Dalla Vedova felt like Nencini was intimidating him when he asked proof of the wrong HIV tests, because if it was an accusation, Nencini then explained, he had to start a criminal proceeding. So, Carlo had to retract that “accusation,” leaving it only as one of the many strange mysteries about the case. But then he reminded the judge: “Amanda said she was slapped. That’s something for starting an investigation.” No answer.

Episodes like this make the defense still pessimistic on the outcome of the trial. But the private accusers look pessimistic too, and they lost the boldness of the pre-DNA review, when they were confident Meredith’s profile would have been confirmed. It’s as if they heard a rumor that, without confirmation on Meredith’s DNA, Nencini wouldn’t convict.

As a matter of fact, how can he convict with this evidence? What should he write in the motivations, that they are guilty because of an unconfirmed DNA test? For some DNA that resisted in an unexisting scratch after an unproven washing? Or because Amanda and Raffaele didn’t receive phone calls that night? Or because of the turd in the toilet? Or because “Toto” Curatolo said so? Or because Raffaele went to Santo Domingo? Or because Conti and Vecchiotti are no good and the journalists are corrupted?

It would be the final death blow to Italian law. Would you like to be remembered for that?


Knox’s lawyers were perfect. They should have maybe taken one day each, to at least tie with the amount of time the crowd of accusers took. And to explain things more in detail. These judges weren’t on the case since day one. If you tell them, for instance, if you yell, as Ghirga did, “The Scientifica arrived in the evening!” — I doubt they understand the importance of this sentence and what it means (it means: “You can’t validate Curatolo –as the Cassation told you to do– because he said he saw the scientific police the next morning, yet the scientific police arrived in the evening, and anyway they weren’t in the piazza, but in the cottage).”

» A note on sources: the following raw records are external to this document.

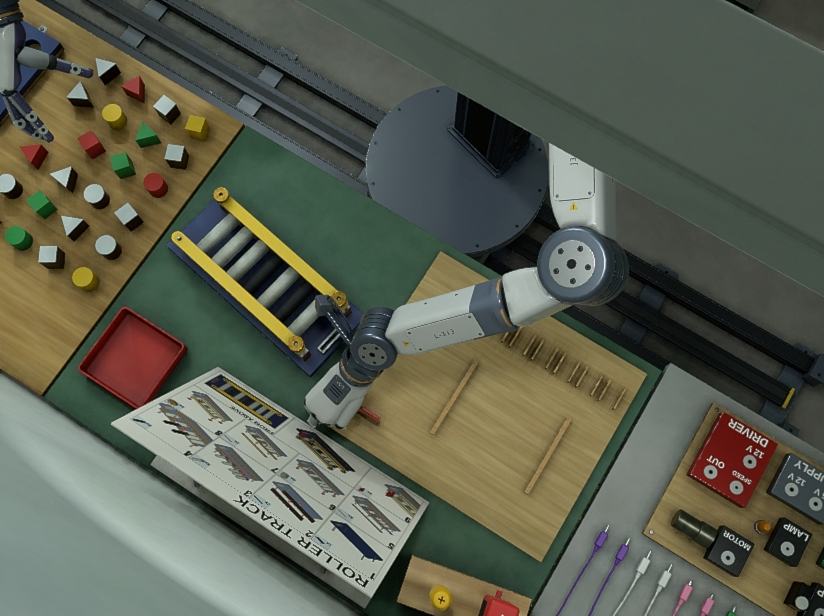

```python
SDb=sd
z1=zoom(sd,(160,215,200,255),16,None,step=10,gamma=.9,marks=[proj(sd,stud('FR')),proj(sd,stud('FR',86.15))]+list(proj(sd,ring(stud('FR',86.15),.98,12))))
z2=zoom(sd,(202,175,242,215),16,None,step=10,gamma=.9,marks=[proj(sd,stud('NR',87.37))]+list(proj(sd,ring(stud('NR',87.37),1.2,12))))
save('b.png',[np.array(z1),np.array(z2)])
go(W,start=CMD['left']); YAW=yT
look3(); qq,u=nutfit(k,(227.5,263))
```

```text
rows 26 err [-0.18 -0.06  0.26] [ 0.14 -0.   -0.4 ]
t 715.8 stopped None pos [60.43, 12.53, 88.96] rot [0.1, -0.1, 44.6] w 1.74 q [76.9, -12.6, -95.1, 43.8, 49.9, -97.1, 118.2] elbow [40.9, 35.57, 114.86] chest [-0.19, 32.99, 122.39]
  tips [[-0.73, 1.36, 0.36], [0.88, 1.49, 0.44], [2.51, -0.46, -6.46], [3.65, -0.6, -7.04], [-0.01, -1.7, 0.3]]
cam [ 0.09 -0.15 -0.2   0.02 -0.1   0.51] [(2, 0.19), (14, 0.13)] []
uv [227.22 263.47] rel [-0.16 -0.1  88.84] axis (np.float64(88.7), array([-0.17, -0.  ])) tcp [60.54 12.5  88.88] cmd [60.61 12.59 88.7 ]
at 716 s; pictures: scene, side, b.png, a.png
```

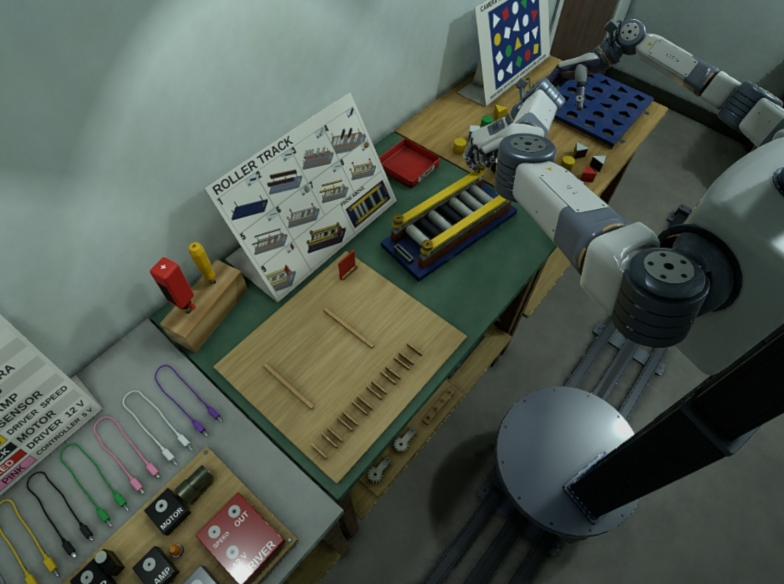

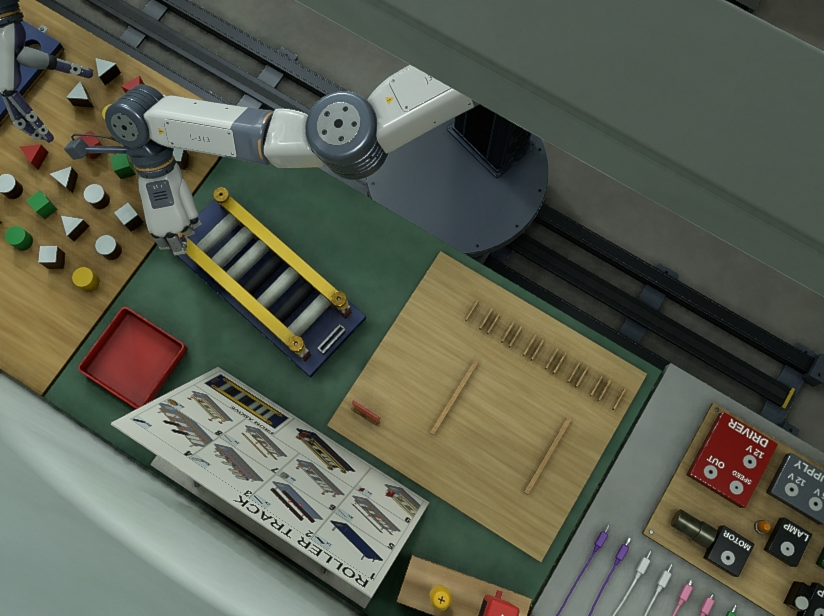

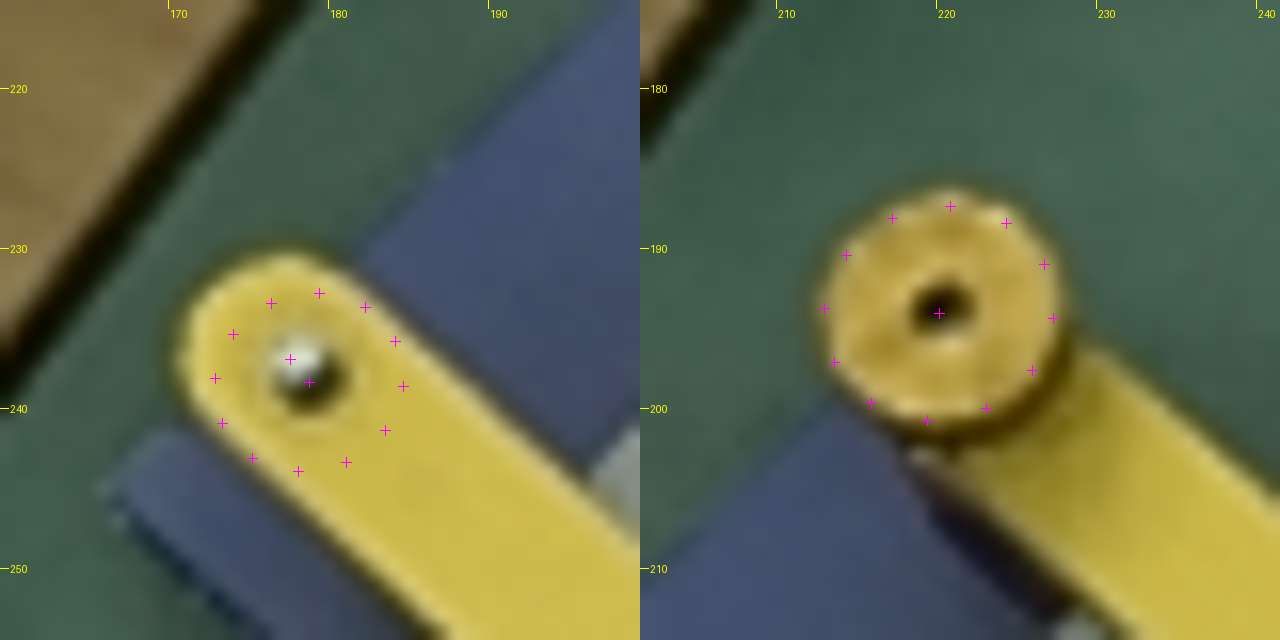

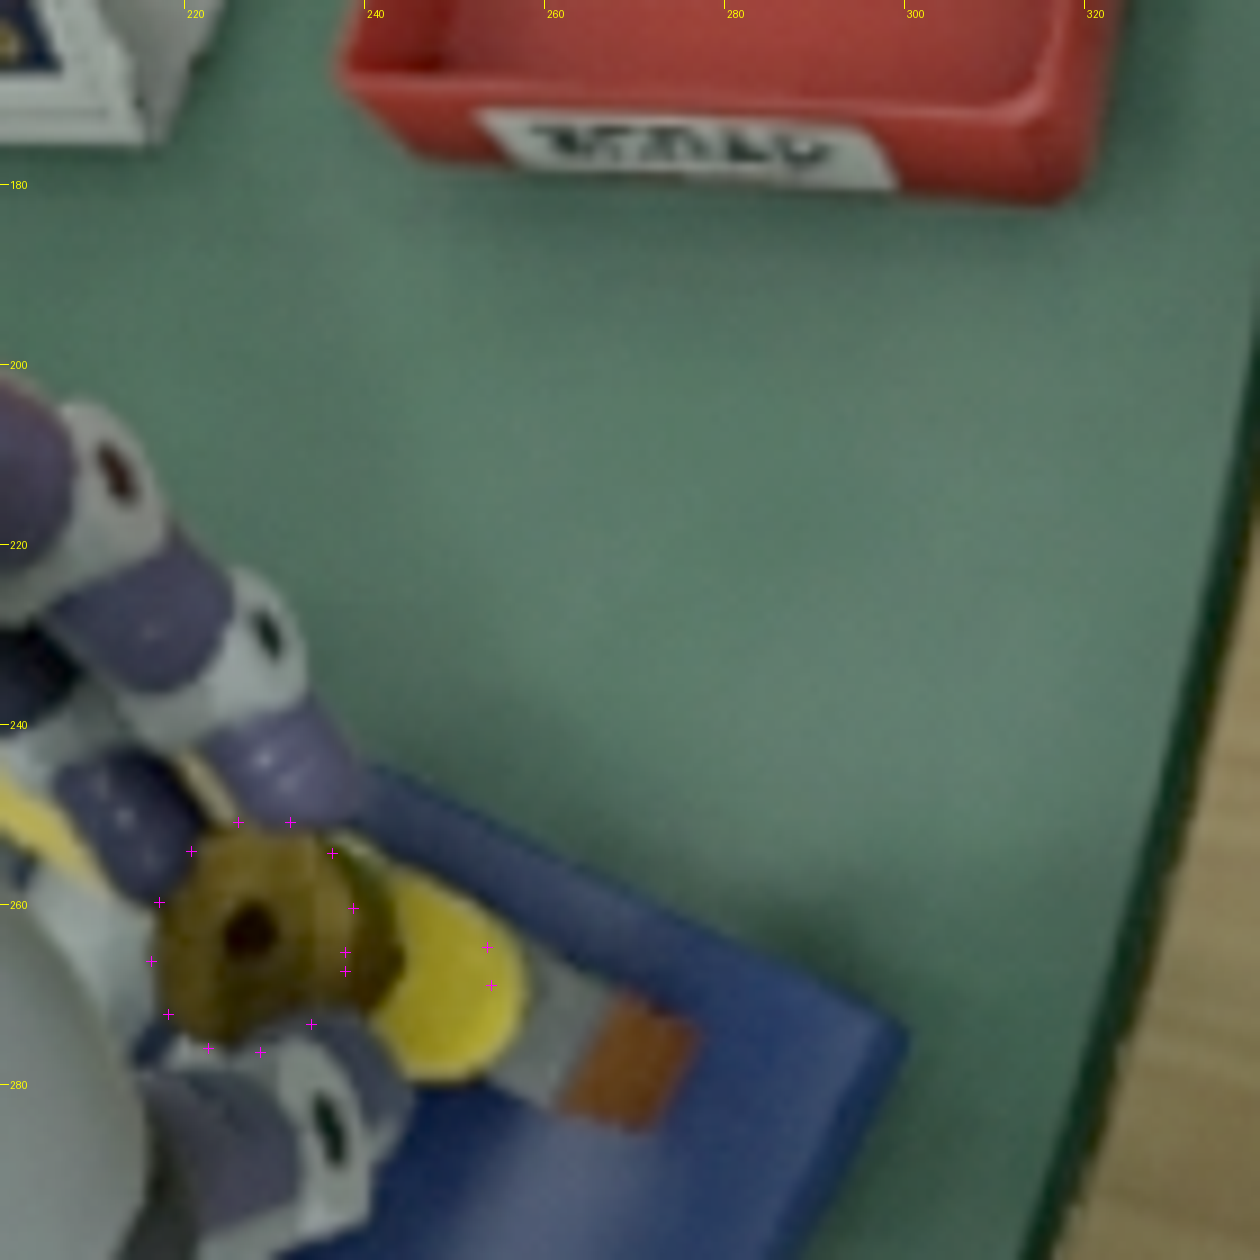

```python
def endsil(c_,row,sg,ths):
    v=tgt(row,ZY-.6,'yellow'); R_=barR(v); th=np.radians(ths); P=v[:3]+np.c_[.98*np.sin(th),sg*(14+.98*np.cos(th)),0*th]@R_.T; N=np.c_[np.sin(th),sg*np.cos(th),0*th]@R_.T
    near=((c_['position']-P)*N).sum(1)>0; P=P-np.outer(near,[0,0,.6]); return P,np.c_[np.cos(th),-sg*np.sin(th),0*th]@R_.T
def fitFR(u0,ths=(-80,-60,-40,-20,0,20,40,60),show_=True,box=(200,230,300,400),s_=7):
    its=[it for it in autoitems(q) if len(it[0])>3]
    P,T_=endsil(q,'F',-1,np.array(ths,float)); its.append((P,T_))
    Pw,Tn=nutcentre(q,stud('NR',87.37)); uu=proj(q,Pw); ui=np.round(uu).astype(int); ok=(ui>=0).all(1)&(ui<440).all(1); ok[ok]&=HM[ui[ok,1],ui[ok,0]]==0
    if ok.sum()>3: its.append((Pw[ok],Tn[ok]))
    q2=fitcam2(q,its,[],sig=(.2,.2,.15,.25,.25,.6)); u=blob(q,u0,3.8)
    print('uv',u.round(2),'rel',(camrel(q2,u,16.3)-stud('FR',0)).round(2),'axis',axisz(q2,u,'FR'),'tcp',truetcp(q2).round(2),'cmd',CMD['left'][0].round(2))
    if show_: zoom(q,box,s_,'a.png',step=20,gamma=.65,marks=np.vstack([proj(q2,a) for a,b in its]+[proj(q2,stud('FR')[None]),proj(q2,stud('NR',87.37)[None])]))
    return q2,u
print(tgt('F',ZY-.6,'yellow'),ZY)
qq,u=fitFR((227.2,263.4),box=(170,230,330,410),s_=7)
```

Or: Maresca recalled that Stefanoni wasn’t consultant for the prosecution (meaning that her work was reliable). Maybe it was the case to remember that true, she wasn’t. But her direct supervisor Biondo was.

If you are reliable only when you are independent, as Maresca suggests, it means that Conti and Vecchiotti are super reliable, since they were court appointed.

And the scientific pillar of the accusers, prof. Novelli, is not, since he is consultant for the prosecution…

Little details, just to be precise. Little things to be maybe fixed in the replays.